La segunda parte transcurre en los Cottages, los restos de una granja que había dejado de funcionar, donde pasan dos años. Es un período de abandono de la época arcádica y preparación de la que les espera, porque allí deben de optar entre ejercer de cuidadores, como Kathy o de donantes, como Ruth y Tommy. Carecen de otras alternativas. Seguirán de por vida sin mezclarse con las personas normales y resolviendo sus problemas entre ellos.
Especial interés tiene la escena de la excursión a Norfolk para conocer una “posible” de Ruth (la original de la que ella es una copia). Los jóvenes clonados anhelan conocer a sus posibles porque buscan sus señas de identidad, tan necesarias para saber su lugar en el mundo, tras descubrir y asumir su destino que es convertirse en el suministro de órganos diseñados para prolongar la existencia de las personas que les han servido de modelo, y en abastecer a la ciencia médica.
La tercera parte es dura porque el trabajo de cuidador de donantes está lleno de dolor, soledad y pérdidas, y éstas conllevan las despedidas. Mueren tras la tercera o cuarta donación. Transcurre en diversos escenarios pero, especialmente, en Kingsfield, la residencia de Tommy. Kathy cuidará a Ruth y hará las paces con ella tras múltiples desencuentros y, después, cuando ella haya “completado”, cuidará a Tommy, con quien volverá a sentirse muy unida, y a muchos otros, en un trabajo extenuante y satisfactorio, a pesar de todo.

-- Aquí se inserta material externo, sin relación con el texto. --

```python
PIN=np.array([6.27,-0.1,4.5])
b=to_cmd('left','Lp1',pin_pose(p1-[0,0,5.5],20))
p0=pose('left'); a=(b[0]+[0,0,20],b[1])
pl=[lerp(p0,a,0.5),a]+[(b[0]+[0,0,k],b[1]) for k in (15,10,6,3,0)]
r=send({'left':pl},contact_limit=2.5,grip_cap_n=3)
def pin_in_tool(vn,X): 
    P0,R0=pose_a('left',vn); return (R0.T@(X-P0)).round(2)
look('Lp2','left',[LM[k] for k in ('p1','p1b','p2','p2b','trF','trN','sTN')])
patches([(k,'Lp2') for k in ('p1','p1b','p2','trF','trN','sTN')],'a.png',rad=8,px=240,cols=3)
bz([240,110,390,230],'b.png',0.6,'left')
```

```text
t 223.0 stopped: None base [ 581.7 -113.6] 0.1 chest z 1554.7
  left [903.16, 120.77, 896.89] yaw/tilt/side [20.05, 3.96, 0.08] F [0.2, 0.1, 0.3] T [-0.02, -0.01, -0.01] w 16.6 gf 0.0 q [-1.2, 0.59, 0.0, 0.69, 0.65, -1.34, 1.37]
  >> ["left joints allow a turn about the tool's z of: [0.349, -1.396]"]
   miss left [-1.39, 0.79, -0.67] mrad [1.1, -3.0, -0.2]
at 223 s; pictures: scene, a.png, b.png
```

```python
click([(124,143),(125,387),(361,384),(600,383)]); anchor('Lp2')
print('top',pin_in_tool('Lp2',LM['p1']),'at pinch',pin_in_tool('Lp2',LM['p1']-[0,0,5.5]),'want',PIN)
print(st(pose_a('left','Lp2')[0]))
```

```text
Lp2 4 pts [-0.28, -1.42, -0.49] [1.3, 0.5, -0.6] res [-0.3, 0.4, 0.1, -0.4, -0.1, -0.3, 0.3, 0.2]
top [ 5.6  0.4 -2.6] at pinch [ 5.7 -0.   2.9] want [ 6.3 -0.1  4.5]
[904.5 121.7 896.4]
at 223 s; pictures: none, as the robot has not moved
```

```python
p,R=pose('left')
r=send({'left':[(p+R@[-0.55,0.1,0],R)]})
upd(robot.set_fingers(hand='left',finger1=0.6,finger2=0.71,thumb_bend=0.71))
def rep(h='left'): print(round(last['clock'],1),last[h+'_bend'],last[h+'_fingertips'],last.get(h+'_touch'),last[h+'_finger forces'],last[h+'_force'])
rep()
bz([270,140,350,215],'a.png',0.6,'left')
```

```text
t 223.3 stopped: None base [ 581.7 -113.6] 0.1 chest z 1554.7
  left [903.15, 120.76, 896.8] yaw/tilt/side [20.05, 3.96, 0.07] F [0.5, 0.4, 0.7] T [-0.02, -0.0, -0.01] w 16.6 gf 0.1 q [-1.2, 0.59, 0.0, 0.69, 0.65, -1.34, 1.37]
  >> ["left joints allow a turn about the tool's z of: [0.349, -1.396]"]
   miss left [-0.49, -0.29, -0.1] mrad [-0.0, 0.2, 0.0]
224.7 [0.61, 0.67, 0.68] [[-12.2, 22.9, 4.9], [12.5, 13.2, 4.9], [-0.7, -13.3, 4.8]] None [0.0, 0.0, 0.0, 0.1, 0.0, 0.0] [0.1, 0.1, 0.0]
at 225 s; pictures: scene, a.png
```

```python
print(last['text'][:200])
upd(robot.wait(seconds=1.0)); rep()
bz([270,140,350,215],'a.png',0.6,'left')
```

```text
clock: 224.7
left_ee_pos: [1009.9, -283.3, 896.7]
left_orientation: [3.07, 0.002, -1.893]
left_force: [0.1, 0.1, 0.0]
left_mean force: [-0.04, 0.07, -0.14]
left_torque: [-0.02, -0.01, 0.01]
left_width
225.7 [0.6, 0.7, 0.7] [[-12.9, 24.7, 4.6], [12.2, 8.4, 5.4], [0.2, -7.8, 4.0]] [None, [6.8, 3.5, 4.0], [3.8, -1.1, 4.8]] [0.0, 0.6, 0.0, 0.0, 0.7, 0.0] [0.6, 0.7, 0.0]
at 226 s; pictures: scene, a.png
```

Nunca me abandones es una novela que exige una lectura lenta y que deja una profunda huella en el alma. Su temática no se olvida, porque te obliga a reflexionar. ¿Por qué aceptan su destino con docilidad y no se sublevan? El autor deja interrogantes en el aire. Lo que cuenta está al alcance de la ciencia actual y permitiría ofrecer a una población de privilegiados una vida más larga y en plena forma. Sin embargo, mientras la estás leyendo no tienes esa sensación, porque fluye con ligereza, parece que se detenga demasiado en cuestiones sin importancia. Los diálogos entre los amigos y los hechos que cuenta adquirirán sin urgencias su valor en el tablero de la novela. Su prosa es poética en ocasiones, capaz de mostrar con enorme dulzura la crueldad de las personas normales frente a la ingenuidad de los especiales. Es una novela que no sólo admite una segunda lectura sino que esta es recomendable para extraer todo su jugo y sabiduría.
Nunca me abandones fue llevada al cine en 2010 de la mano del director británico Mark Romanek, interpretada por Carey Mulligan, Keira Knightley y Andrew Garfield. La película, con el mismo título, es muy hermosa y la recomiendo sin dudar, es fiel a la novela, la completa, la hace más comprensible y emociona. Se puede encontrar en NETFLIX.